Friday, 17 May 2013

Wellbeing: conceptual or preconceptual?

There was an interesting moment in a supervision with Laura Buckley today, this time prompted by something my colleague Bernie Carter (pictured) said. Thinking about how effective the older people whom Laura had interviewed were in thinking through and communicating their thoughts about their wellbeing, Bernie, who is interested in children's pain on the nicest interpretation of that phrase, commented on the broad opposing views of pain and language. On one, language fails to communicate the real nature of pain, which is private to the sufferer. On the other, there is an essential connection between pain, expressing pain, and communication and hence no gap between what is felt and what communicated. (As an ex Wittgensteinian, my hand is tied in this debate, of course.)

Now in the somewhat boisterous cut and thrust of supervision without the steadying hand of Laura's director of studies, I missed the exact nature of the connection Bernie was suggesting. But it prompted the following thought. Unlike the pain case, where maintaining the second view takes a bit of philosophical work against the insidious idea that pain is pain whether or not it is there to be expressed (and hence it would be merely good fortune if it could be put into words), my intuitive thought about wellbeing goes the other way.

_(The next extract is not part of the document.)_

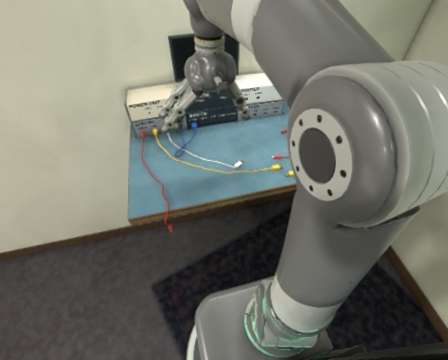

Roughly, it is a pre-philosophical view that to enjoy wellbeing is already to be in the space of reasons. A state of wellbeing is not one which one can enjoy without some conception of a life to be lived and a realisation that one is living it, even if merely in part.

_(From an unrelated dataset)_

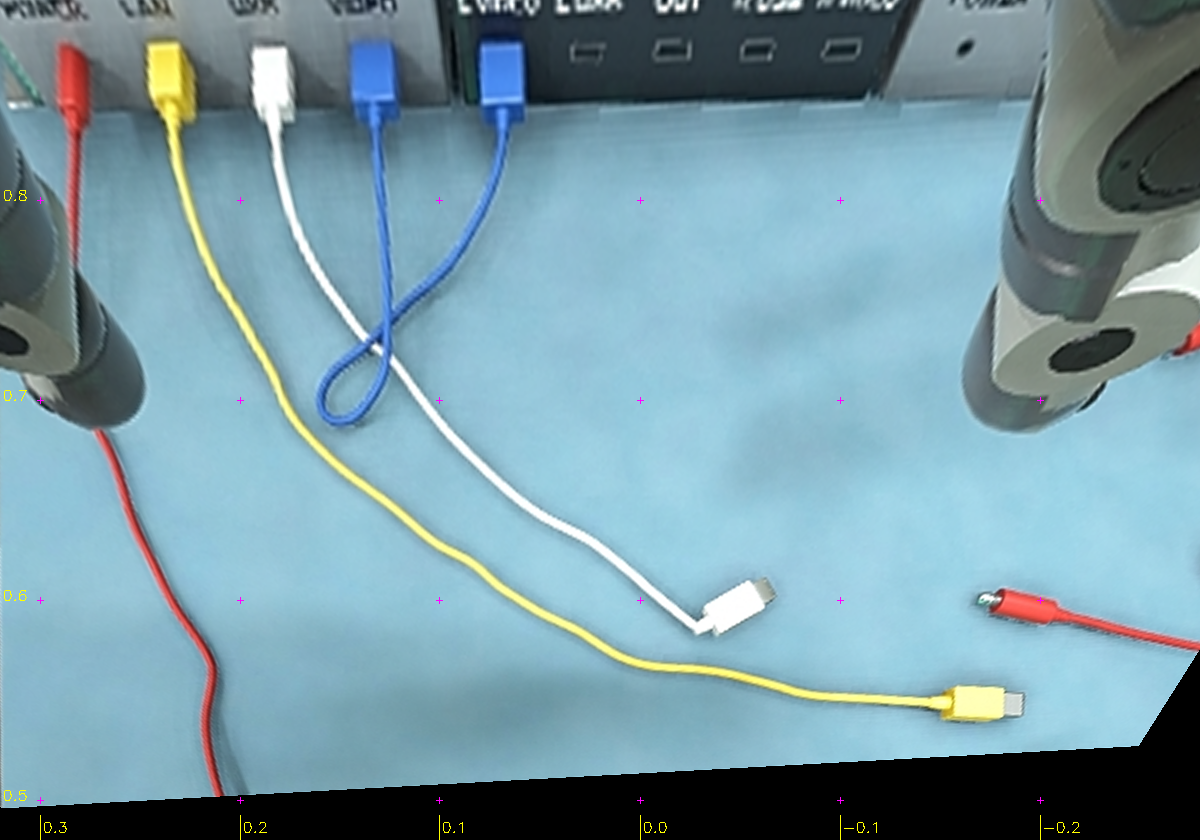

(Perhaps one needn't have a conception of a life as a whole but merely of an aspect. For example, that one likes the conviviality of the pub with friends on a Sunday lunchtime. But my hunch, an argument for which I rather owe, is that that only works in the context of at least an inchoate conception of a life into which that aspect fits. The context in which the beer is pulled by slaves and the pub heated by burning kittens is not one which will enable such a visit to sustain wellbeing. One will need to take it - truely or falsely - to be the case that that is not how things are. Hence an escalation of conceptions from the specific to the general.)

But although I want to suggest that it is pre-philosophical, the hunch comes under threat from the fact that 'wellbeing' simply isn't a word in vernacular use. Laura has had to fish for an appropriate understanding of it whilst not pressing specific interpretations (and thus undermining the objectivity of her research). So how could it be that one must be self-conscious to enjoy wellbeing if neither the word, nor a convenient synonym (had there been one, Laura would have used it) is in popular use?

I think that the answer to that is that there are a number of distinct ways for agents or actors to pick out aspects of living which the interpretator or theorist take to be wellbeing. So the conception under which the life is so conceived is a mere aspect for which the theorist can provide a rationale for taking it to be an aspect of wellbeing.

This suggests something like the following interesting possibility. There may be a different kind of gap to the one Bernie was sketching. Not between a preconceptualised state (wellbeing as akin to pain on a non-Wittgensteinian view) and its linguistic expression but between the theorist's conception of wellbeing at an abstract level and the agents' conceptions of different ways in which it can be realised. Perhaps agents' conceptions of what the theorist takes to be wellbeing have nothing independent of the theorist in common?